Free ammonia is the most toxic and will cause death in very low
concentrations. Problems associated with non - lethal elevated level
of ammonia include gill disease, dropsy and finrot. Test kit measure
the total ammonia (free plus ionized). With a properly functioning
biological filter, the ammonia level is usually zero in the pond and
should at least be under 0.1 ppm (mg/l). If the level of ammonia is
elevated, make partial water changes and stop feeding the fish until
the situation is corrected.
Nitrite
Nitrosomonas bacteria in
the filter oxidize ammonia into nitrite, which is less toxic than
ammonia, but still bad as it inhibits the ability of the blood to
carry oxygen. Our pond may experience a nitrite spike if Nitrobacter
colony is not sufficient to oxidize it to nitrate. If the level of
nitrite is elevated as shown in our test results, we should make
partial water change and if necessary add commercial bacteria high in
Nitrobacter to the filter.
Nitrate
Nitrate is the end
product of the nitrifying of the nitrogen cycle. It is mush less toxic
for koi than either ammonia or nitrite. Nitrate is absorbed as food
and fertilizer for algae and is then reduced into free nitrogen by
anaerobic bacteria. An oxygenated, clean pond will not have any
anaerobic bacteria present, so nitrate will accumulate in the pond. An
algaecide is often used to kill or control the algae of which the
growth is encouraged by the presence of the nitrate. Partial water
changes usually will flush out the accumulating nitrate.
pH
pH indicates the ratio of
hydrogen ions to hydroxyl ions on a logarithmic scale from 1 (pure
acid) to 14 (pure alkaline). Pure water is 7.0, meaning that there is
equal balance of hydrogen ions and hydroxyl ions. Most tap water in
Malaysia is around 7.0. Koi do best in water of 7.2 to 8.0. Koi can
tolerate a wide range of pH, from 6.5 to 9.0. Even though koi can
tolerate extreme of pH there are diseases directly cause by stress.

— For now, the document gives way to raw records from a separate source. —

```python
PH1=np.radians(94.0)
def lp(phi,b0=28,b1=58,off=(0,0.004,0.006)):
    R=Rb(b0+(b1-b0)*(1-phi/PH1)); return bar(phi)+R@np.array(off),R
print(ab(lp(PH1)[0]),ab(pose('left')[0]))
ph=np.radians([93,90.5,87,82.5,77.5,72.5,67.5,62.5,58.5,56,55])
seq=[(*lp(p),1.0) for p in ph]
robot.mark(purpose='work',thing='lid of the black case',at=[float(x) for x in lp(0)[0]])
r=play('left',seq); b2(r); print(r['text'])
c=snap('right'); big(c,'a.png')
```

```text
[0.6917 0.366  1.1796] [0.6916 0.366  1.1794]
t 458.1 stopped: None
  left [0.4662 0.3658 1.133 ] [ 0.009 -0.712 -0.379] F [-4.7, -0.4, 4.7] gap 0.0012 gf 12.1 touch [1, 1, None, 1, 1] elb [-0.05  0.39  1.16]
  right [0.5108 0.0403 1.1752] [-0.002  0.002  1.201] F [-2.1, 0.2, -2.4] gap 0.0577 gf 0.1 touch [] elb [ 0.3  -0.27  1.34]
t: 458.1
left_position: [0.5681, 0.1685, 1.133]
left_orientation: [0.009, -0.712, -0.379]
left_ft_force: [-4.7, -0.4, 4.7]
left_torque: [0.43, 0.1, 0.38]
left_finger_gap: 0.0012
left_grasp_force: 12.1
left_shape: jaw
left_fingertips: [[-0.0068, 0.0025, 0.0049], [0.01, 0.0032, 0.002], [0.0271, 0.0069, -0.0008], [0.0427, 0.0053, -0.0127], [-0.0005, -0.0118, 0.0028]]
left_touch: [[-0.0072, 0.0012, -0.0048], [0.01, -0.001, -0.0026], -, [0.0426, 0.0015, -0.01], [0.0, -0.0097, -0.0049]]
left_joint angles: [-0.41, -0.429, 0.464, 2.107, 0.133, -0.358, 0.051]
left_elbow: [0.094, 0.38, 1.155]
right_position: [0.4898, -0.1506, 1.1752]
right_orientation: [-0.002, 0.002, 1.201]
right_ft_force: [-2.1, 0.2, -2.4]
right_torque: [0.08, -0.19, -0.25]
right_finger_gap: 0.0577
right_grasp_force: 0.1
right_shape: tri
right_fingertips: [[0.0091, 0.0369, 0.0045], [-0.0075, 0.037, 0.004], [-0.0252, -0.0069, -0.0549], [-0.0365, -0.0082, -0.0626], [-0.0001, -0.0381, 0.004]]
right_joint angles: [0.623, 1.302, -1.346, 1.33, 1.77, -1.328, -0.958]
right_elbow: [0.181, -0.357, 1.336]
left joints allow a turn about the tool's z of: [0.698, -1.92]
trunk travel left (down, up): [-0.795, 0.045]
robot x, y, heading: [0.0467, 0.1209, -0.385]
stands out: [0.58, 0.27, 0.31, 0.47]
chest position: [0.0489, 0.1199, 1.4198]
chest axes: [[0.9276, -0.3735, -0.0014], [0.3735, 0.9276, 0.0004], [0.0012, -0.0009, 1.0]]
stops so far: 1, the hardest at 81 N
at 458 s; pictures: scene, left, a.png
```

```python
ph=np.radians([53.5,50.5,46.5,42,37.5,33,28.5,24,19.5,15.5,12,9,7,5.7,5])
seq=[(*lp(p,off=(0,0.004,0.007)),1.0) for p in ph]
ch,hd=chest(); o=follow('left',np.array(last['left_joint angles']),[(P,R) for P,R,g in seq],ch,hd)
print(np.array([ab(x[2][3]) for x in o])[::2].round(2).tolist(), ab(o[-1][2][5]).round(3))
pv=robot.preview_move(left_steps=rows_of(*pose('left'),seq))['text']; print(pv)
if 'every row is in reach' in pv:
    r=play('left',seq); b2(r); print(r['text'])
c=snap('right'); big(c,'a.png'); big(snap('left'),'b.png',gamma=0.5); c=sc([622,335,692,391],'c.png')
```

Acidosis is a reaction of fish to acidic condition, in which the fish
act highly agitated, with a lot of jumping. Whereas, alkalosis, a
reaction to conditions that are too alkaline, will cause the gill and
fin to be destroyed. To control pH we can use "pH up" or
"pH down" chemical which is available in most fish shop. We
can certainly consult experienced koi member or koi dealer for
assistance.
Dissolved
Oxygen
Dissolved oxygen is
usually only a warm weather concern like Malaysia as it is associated
with water temperature and algae. The larger the fish, the greater the
oxygen demand - low levels will stress and kill our biggest koi. Ponds
that have been safe for many years can become a danger as our fish
grow larger. Algae takes up oxygen at night, and an algae bloom can
cause suffocation in large fish and inhabit the oxidation process of
nitrifying bacteria. Dying algae and decaying organic material also
takes up oxygen. Testing for dissolved oxygen allow us to determine if
our pond has maximum amount of oxygen at specific water temperatures.
Splashing the water into small droplets with underwater jets and
compressed air installation is a good way of promoting oxygenation.
In conclusion, testing gives us information that we need to ensure the
best possible water condition for our fish. It only takes a few
minutes a week and is about the best investment you can make. My
advice is to contact experience koi member of fish shop for help
whenever you have a problem. Do not keep the problem to yourself.